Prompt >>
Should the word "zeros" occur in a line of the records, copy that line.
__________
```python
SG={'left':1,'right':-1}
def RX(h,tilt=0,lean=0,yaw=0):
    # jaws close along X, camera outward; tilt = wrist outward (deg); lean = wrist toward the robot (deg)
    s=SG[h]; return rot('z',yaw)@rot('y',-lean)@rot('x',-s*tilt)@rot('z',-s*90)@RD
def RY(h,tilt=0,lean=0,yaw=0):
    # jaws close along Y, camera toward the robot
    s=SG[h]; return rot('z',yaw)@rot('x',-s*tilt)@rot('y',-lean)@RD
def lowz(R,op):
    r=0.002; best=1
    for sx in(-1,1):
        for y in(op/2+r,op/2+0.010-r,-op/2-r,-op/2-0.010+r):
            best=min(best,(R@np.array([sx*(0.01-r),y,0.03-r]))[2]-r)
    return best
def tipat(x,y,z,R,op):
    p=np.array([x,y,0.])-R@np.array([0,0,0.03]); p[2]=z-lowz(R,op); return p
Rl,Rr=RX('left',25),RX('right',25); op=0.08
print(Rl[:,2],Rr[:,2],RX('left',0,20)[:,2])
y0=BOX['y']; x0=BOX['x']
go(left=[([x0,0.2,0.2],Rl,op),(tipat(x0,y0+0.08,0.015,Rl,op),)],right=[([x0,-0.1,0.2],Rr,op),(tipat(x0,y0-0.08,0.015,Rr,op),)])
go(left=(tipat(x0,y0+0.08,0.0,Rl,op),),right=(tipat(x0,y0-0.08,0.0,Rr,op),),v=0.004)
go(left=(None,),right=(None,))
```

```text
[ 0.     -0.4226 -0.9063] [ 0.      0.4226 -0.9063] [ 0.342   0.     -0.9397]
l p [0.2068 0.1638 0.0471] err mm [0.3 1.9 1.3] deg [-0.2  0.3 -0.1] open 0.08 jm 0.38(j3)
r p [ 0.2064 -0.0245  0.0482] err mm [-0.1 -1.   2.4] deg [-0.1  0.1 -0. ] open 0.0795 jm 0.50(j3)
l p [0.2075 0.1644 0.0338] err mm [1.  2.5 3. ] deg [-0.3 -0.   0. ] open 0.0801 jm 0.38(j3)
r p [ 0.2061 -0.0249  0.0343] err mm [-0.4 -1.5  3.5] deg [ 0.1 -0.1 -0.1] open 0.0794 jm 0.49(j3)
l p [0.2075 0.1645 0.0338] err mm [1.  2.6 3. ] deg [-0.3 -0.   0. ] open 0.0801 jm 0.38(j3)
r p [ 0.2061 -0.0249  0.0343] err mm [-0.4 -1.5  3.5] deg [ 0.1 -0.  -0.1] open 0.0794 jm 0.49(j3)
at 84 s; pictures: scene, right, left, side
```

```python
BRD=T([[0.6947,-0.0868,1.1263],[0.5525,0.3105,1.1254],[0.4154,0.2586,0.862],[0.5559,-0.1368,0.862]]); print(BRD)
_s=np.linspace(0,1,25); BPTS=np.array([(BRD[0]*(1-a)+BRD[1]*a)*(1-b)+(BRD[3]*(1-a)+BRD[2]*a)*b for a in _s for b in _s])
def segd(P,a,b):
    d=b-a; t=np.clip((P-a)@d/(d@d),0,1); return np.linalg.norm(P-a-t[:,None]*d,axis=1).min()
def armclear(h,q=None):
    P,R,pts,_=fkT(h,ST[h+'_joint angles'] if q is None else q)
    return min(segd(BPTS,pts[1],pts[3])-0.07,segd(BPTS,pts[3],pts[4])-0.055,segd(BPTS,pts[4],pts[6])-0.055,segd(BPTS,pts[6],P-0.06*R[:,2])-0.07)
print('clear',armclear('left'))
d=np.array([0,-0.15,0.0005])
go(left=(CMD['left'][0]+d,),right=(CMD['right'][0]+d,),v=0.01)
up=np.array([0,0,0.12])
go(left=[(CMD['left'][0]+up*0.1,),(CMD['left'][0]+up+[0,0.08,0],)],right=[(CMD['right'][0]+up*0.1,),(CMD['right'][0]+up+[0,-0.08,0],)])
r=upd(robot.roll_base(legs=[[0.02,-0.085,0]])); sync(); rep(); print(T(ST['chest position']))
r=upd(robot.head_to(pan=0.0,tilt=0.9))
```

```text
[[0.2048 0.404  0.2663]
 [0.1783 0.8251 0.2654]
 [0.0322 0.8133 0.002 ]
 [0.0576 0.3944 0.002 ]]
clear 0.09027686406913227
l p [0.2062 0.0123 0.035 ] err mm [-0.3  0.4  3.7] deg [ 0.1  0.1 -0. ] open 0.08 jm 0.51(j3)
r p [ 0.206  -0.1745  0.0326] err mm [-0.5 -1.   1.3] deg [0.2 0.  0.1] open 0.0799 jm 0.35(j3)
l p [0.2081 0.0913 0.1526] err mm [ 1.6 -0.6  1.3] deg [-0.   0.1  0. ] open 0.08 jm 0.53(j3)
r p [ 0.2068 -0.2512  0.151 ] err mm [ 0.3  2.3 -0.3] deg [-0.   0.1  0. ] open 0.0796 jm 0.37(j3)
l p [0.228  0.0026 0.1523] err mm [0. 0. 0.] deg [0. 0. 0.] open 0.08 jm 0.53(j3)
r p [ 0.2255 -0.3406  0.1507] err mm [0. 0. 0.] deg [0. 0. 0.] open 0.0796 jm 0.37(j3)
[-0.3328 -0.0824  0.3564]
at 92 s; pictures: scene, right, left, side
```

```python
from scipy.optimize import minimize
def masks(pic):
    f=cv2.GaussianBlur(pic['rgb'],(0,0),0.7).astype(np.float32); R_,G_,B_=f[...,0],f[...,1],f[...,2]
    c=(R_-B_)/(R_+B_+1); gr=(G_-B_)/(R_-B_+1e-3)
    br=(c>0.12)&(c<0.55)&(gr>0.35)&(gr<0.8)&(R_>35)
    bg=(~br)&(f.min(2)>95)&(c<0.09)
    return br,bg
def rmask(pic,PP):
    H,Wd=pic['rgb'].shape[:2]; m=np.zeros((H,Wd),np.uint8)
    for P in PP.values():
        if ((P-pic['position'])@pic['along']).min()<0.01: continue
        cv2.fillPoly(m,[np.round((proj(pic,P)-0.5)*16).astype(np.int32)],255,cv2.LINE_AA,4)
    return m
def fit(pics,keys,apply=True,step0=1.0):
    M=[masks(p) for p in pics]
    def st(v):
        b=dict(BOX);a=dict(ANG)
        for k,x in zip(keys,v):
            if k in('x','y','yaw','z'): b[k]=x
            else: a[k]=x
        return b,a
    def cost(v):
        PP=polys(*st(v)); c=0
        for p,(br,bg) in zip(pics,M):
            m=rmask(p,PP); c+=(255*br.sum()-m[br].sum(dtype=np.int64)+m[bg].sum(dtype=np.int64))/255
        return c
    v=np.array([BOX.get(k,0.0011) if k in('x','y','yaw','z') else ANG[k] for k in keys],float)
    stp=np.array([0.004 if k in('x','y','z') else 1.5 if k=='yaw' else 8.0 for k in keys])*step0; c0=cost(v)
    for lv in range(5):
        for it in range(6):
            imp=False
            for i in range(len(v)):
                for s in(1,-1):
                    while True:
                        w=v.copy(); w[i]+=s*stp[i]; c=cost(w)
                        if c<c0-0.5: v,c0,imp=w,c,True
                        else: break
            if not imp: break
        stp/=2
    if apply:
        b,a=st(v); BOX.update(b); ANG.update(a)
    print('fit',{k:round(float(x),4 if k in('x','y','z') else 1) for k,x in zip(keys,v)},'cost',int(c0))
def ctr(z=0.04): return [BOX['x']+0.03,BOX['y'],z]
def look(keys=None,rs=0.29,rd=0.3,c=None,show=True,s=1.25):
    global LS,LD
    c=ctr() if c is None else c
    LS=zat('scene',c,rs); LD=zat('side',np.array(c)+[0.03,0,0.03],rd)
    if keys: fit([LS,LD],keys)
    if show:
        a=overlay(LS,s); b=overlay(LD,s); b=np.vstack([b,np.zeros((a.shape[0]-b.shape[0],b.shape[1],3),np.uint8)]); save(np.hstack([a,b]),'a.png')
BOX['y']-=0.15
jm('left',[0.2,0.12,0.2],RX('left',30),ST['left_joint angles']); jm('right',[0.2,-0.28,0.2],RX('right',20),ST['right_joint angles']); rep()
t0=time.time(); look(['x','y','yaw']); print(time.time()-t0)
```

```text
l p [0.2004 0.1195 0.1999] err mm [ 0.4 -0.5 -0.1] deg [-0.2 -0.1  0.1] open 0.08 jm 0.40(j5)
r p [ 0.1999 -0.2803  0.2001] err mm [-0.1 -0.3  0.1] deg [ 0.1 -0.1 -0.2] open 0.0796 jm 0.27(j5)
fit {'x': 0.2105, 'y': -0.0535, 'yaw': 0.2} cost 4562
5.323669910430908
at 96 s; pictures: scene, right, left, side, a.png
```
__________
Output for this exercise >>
    H,Wd=pic['rgb'].shape[:2]; m=np.zeros((H,Wd),np.uint8)
        a=overlay(LS,s); b=overlay(LD,s); b=np.vstack([b,np.zeros((a.shape[0]-b.shape[0],b.shape[1],3),np.uint8)]); save(np.hstack([a,b]),'a.png')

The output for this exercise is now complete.